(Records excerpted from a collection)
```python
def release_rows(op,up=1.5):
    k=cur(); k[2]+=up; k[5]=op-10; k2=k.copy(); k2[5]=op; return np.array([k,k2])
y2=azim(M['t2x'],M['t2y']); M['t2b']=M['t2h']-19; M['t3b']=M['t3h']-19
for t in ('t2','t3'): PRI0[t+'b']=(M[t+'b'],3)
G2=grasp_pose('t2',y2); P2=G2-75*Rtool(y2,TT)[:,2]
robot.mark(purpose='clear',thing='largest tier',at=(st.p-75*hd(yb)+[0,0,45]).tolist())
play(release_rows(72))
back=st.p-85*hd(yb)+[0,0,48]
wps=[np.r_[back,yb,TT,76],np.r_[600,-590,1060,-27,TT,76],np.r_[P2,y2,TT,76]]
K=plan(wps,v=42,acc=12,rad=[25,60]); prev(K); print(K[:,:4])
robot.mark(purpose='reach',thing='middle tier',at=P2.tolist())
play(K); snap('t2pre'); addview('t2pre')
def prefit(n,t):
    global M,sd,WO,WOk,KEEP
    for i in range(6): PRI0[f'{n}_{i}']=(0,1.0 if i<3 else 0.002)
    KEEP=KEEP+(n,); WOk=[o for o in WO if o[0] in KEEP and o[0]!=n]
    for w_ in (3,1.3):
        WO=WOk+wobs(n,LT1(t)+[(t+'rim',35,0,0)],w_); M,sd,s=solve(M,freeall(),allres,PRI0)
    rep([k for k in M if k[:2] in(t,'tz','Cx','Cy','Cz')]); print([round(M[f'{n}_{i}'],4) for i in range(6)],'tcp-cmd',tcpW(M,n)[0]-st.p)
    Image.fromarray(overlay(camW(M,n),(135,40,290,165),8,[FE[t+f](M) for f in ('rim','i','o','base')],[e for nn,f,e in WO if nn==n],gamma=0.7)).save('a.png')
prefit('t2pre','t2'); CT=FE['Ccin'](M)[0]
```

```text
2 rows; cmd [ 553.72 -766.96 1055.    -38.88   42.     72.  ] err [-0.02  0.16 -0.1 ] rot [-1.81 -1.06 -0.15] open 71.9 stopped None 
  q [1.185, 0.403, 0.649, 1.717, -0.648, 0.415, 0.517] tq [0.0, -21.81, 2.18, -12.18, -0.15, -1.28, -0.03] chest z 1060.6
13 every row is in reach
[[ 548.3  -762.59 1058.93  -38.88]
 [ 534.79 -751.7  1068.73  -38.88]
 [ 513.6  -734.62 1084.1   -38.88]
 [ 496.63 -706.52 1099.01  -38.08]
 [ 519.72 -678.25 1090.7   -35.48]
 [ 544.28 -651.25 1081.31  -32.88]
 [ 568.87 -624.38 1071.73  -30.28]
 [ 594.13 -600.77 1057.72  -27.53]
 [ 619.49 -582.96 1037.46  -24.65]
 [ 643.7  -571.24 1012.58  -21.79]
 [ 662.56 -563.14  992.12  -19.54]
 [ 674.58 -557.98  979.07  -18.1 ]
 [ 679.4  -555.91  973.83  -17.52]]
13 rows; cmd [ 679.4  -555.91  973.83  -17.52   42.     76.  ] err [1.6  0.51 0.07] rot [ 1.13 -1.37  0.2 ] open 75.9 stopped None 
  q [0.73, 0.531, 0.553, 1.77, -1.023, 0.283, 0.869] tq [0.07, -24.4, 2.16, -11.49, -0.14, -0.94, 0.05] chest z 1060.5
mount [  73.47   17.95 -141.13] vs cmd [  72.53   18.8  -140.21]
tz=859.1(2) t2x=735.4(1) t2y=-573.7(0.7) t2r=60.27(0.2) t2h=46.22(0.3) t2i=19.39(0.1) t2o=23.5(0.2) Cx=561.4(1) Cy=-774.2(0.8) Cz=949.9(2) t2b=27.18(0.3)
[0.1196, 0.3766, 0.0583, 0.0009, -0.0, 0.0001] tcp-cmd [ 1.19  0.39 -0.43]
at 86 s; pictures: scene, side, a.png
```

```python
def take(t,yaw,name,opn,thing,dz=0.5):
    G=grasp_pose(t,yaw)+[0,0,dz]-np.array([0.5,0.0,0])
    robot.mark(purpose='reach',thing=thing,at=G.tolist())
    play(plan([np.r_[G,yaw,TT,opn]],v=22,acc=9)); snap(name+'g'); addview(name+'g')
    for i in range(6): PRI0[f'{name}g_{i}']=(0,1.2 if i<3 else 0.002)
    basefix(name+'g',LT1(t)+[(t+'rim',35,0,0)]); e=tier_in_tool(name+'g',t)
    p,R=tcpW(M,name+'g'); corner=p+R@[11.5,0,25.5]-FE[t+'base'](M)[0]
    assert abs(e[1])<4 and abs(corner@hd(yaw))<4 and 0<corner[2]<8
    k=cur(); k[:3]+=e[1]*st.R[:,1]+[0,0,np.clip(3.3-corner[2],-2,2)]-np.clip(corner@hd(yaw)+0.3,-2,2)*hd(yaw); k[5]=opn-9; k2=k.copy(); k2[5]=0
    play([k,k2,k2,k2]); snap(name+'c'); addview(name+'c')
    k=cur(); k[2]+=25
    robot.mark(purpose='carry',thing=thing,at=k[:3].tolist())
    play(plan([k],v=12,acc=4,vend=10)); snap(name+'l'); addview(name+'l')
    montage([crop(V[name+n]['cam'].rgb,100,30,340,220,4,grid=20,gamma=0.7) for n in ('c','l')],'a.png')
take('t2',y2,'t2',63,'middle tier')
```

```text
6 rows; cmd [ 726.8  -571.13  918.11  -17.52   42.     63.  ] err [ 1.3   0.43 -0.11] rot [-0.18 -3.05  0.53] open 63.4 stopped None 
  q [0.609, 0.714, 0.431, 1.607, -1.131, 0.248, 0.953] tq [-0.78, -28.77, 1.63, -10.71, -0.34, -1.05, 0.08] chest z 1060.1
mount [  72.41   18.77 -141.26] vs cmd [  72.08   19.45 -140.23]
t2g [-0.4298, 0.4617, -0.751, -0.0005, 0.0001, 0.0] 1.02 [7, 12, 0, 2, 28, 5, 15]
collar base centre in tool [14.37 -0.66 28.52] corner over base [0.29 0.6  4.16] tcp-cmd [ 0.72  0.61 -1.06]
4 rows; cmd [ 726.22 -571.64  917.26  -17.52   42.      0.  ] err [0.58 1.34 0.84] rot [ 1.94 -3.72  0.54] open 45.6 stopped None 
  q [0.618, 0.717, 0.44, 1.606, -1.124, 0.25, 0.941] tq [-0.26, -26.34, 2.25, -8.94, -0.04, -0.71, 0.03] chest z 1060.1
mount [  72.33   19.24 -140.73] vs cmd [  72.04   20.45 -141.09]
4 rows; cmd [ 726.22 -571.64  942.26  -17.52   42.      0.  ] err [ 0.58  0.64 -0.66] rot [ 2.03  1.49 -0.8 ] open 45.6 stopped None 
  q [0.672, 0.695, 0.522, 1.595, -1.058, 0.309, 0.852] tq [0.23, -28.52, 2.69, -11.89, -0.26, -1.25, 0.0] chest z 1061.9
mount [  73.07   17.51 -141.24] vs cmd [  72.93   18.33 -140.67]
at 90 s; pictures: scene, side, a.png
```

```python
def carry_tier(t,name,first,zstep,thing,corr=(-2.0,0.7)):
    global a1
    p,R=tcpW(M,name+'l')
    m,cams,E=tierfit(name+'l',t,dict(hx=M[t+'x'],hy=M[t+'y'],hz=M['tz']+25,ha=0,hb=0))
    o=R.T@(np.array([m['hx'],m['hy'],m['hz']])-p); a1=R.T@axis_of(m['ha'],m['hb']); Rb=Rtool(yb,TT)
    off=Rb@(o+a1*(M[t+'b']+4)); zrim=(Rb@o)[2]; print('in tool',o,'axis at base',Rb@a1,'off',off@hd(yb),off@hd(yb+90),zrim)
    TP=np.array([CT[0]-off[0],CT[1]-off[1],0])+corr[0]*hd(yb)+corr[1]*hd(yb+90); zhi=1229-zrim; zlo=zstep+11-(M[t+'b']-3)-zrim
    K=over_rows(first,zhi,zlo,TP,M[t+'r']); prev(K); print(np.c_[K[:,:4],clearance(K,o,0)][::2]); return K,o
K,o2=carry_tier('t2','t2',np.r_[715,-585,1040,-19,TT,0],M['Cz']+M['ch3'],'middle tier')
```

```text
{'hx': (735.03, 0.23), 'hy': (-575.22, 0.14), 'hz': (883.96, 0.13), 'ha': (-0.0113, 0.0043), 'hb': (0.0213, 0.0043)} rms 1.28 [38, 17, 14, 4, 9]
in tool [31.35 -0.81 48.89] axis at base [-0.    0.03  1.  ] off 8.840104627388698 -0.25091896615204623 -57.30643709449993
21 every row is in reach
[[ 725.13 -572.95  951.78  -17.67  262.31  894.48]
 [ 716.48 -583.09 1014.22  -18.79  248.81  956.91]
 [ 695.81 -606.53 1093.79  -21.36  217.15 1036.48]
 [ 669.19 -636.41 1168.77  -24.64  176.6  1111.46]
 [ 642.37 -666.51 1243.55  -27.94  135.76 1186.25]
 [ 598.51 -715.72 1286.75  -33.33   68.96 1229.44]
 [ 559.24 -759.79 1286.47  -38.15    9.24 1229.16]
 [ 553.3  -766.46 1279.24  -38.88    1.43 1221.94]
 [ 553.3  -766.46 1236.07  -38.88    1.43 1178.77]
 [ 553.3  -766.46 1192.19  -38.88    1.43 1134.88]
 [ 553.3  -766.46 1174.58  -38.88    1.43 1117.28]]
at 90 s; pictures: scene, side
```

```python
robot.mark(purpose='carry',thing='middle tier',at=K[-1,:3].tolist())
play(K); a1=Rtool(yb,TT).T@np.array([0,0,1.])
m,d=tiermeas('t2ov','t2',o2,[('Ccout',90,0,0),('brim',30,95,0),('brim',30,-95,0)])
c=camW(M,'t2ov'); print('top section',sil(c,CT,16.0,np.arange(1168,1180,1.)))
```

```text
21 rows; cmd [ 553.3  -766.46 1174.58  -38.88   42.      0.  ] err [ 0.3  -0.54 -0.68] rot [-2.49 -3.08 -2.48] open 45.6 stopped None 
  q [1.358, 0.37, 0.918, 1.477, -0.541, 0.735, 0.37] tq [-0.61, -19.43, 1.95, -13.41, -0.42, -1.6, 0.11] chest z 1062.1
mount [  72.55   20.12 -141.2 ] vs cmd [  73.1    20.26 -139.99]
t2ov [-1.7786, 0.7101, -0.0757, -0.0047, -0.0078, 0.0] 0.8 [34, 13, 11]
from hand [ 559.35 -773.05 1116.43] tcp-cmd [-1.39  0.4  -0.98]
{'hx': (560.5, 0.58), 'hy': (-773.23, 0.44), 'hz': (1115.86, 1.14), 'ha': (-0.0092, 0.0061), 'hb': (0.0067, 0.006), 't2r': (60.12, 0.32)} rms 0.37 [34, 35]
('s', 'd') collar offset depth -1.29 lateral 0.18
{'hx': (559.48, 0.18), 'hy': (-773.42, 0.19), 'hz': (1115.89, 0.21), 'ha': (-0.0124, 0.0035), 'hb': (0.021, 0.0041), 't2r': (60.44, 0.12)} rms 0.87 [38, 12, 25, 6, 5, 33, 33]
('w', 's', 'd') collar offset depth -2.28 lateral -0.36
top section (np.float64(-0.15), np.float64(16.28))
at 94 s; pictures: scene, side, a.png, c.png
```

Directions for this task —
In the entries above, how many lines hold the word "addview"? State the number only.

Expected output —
4